Rafael sembla égaré lorsqu'il sentit les pattes avant de Delilah posée sur ses jambes. Ce n'est qu'en posant son regard sur la créature qu'il sentit qu'il se tenait au bord du précipice. Il réussit à décrocher une main de son genou et la porta faiblement contre la tête de la demoiselle qui témoignait silencieusement de sa présence et l'aidait ainsi à rester avec eux.

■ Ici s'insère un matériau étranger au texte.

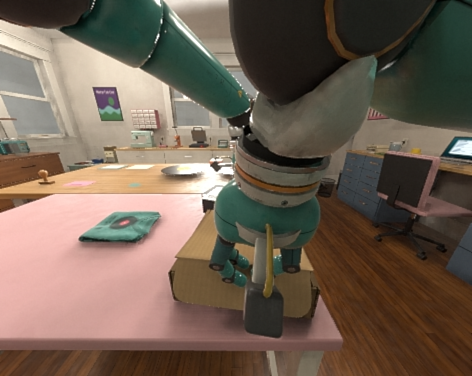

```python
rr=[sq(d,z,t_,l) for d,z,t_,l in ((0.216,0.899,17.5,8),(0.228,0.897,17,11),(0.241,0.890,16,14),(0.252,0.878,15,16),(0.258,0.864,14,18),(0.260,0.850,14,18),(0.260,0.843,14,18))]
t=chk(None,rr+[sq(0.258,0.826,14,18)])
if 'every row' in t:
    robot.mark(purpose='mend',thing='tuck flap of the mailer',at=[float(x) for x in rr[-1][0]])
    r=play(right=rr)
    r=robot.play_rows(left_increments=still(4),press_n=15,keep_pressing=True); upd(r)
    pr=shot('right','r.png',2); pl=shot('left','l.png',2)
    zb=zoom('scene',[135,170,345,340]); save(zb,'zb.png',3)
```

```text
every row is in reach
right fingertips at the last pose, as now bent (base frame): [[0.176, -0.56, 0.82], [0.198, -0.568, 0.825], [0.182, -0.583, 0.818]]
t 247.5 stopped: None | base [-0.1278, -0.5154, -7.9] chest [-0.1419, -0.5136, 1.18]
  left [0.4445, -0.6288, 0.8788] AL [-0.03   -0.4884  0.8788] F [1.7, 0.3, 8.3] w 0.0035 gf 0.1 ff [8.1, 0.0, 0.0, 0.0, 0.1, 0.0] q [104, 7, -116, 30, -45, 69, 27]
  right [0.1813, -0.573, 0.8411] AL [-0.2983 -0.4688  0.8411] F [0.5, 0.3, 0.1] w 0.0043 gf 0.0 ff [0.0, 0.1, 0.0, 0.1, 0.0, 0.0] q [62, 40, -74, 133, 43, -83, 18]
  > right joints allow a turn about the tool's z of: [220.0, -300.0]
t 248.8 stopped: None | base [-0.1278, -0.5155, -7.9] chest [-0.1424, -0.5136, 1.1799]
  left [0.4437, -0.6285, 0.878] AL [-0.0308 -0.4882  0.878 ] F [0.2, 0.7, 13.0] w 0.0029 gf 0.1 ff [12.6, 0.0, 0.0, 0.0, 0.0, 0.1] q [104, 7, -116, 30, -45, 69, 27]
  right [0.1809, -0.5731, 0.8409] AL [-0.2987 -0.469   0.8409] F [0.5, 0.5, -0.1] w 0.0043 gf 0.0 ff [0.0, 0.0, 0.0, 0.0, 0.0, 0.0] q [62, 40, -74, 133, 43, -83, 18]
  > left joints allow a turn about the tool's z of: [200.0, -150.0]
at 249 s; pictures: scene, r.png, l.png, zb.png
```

▬ " Lo siento. " Ce murmure était tout aussi bien adressé à Delilah qui faisait de son mieux pour exposer sa sérénité même s'il devinait son angoisse, qu'à leurs amis qu'il avait la sensation d'avoir oublié un instant. Sa main affaiblie par la tension caressa maladroitement le pelage de la demoiselle alors qu'un sourire fatigué se posait sur son visage. Plus il prenait conscience de l'état que lui assenait la tension de son corps plus il sentait ses démons vaciller sous le poids de cette fatigue alors il s'accrocha doucement à cette dernière, préférant cette faiblesse à l'épreuve de la crispation extrême. Dans un soupire il se laissa tomber contre le dossier, offrant ainsi à Delilah la possibilité de se rouler en boule sur ses genoux. Chose que la demoiselle fit aussitôt avant de tourner sa tête vers Kaya qu'elle n'oubliait pas entre les démons de Rafael. " Ce n'est pas beau à voir hermano. Ils sont tous devenu fous... " Il lui était plus simple d'évoquer ce sujet à l'état de loque sur ce canapé plutôt qu'en luttant contre son corps. Il avait même peine à voir dans sa mémoire cette chasse aux sorcières dont il avait lui-même été la proie, c'était probablement là la manière la plus productive pour tenir cette conversation même si elle emmêlait ses pensées dans un brouillard opaque. " Et toi ? Tu me racontes pourquoi tu n'en mènes pas plus large dans ta belle vie d'americano ? " C'est avec un sourire lasse mais plus apaisé que Rafael laissa tomber son visage sur le côté pour observer Kyllian. Parce qu'il devait avouer que s'il devait s'épuiser dans cette bataille de mots et de souvenir pour lui répondre il aimerait ne pas être le seul à exorciser ses démons en cette belle soirée de retrouvailles.